El 26 de julio de 1897, nace en La Piedad de Cabadas, Michoacan, Mariano Silva y Aceves. Estudió bachillerato en el Colegio de San Nicolás de Morelia, donde aprendió latín y griego. El año de 1907 llegó a la Ciudad de México para ingresar a la Escuela Nacional de Jurisprudencia, donde conoció a otros estudiantes con los cuales integraría el grupo del Ateneo de la juventud con Alfonso Reyes, José Vasconcelos, Julio Torri, Martín Luis Guzmán, Pedro Henríquez Ureña y otros. A Silva y Aceves se debe la afición que tuvieron por los escritores ingleses y norteamericanos, y el gusto por el ensayo y los humoristas. En ocasiones, los relatos del grupo lindaban con el poema en prosa y los ensayos con el cuento imaginario y, a la inversa, el cuento lindaba con el ensayo.

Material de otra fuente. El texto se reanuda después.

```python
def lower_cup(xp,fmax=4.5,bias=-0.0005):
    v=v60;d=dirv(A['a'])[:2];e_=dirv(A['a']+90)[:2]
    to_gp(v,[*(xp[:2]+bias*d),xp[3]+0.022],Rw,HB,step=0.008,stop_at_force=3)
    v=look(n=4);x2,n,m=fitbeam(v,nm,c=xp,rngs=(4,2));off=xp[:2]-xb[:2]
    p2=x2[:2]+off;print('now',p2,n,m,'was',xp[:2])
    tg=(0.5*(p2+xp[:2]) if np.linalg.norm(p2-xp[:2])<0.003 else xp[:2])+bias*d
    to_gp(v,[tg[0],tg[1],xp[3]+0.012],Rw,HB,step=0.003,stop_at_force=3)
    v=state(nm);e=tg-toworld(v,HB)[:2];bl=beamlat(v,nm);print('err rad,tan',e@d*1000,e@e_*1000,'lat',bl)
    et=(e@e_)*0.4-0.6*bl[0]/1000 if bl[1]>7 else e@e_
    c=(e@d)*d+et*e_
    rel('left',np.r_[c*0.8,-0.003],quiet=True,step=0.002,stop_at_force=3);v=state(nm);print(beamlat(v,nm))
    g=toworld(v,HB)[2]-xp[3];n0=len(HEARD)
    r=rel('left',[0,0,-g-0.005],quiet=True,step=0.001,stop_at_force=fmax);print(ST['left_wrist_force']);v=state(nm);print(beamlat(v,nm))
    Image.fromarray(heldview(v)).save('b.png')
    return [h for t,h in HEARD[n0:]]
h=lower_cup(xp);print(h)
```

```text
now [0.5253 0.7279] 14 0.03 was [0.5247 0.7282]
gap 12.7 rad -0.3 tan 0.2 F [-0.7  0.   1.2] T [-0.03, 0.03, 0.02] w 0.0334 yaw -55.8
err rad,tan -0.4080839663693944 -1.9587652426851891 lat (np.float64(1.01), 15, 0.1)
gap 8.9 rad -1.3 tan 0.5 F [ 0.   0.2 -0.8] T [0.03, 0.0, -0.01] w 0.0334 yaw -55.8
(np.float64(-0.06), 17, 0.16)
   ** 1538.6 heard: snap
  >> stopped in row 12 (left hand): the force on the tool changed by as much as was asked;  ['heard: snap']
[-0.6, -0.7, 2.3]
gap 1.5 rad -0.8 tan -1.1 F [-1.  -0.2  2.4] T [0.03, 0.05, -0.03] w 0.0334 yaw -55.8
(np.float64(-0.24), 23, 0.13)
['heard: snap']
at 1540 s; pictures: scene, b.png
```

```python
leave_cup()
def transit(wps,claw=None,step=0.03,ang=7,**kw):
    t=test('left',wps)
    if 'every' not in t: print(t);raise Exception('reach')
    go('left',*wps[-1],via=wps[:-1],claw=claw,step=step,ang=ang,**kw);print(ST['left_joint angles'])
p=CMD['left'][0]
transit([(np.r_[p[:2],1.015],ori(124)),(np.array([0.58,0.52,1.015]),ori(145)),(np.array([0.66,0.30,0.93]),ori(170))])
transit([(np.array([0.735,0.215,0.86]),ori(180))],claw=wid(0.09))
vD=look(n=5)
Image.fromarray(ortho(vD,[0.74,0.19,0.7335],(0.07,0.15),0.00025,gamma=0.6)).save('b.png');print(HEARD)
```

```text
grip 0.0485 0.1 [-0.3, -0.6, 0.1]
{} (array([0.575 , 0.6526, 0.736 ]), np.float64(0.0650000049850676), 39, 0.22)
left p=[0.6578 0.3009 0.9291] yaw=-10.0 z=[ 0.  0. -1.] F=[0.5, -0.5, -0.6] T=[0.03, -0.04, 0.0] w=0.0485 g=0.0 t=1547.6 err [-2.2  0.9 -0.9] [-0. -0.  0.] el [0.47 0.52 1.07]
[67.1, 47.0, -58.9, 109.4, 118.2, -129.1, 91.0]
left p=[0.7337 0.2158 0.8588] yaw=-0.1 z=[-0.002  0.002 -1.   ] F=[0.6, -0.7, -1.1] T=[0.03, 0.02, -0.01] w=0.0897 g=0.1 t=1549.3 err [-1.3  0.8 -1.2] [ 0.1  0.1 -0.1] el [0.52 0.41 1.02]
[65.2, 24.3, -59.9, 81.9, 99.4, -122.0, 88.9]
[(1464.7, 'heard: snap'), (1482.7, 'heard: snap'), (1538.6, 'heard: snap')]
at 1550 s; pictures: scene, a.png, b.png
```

La generación anterior, la de Luis G. Urbina, Angel de Campo “Micrós”, Rafael Delgado, entre otros, mantiene bien definida la distancia entre los géneros históricos: cuento, poesía, novela y ensayo; en cuanto a los géneros teóricos en México aconteció un fenómeno distinto al de Europa: en un mismo periodo convivieron románticos, realistas, modernistas y aun naturalistas.

La ciudad de México es representada desde distintas perspectivas; del medio popular en que se desenvuelven los personajes, no se desdeña nota alguna, así sea ensoñadora, cruda o grosera. La imagen literaria puede ser un medio para analizar las distintas visiones de varios autores. La metáfora quiere resolver en su unidad la pluralidad del mundo. Toda metáfora tiene en sí un poder de reversibilidad en el caso de Silva y Aceves y de Angel de Campo: los dos polos de una misma imagen pueden desempeñar, alternativamente, el papel real o el ideal.  Gastón Bachelard, basándose en las teorías de Jung, postuló la posibilidad de establecer una “ornitopsicología”: el pavo real es un ave que en su plumaje significa las riquezas de la tierra, que en su vientre gesta riquezas; el ruiseñor es un ave diminuta que genera un bosque con su canto y en el follaje se vuelve invisible, es un pájaro de aire. Una de las fiestas más hermosas durante la Edad Media es la Festividad del Asno. Los campesinos sentían simpatía por ese animal, como ellos, rudo, terco, simple, trabajador. Podemos, entonces, pensar en una “psicozoología”.

Micrós registró con profundo realismo y melancolía las costumbres de su época siguiendo la línea trazada por José Joaquín Fernández de Lizardi, matizada con la doctrina nacionalista de Altamirano. Su tono, ponderado y discretamente irónico, difiere del estilo ornamental y audaz de sus contemporáneos, los modernistas. Su tema fue, sobre todo, la ciudad de México y los problemas diarios de la clase media baja, marginada de las ventajas del progreso porfirista. Micrós, al hacer una síntesis de los problemas humanos de las barriadas de México, recurre a ciertos animales –perros, pájaros, caballos, burros, gatos– que forman parte de la vida diaria de la gente de esos barrios; sienten, sufren y gozan lo mismo que los hombres o, inclusive, por una significación metonímica, pueden ser símbolos vivos de psicologías humanas. En “El fusilado” describe el arrabal como “ese muladar de casas vetustas y ruinosa”; El Pinto sabe lo que es la vida de perro y El Chiquitito la angustia de la libertad.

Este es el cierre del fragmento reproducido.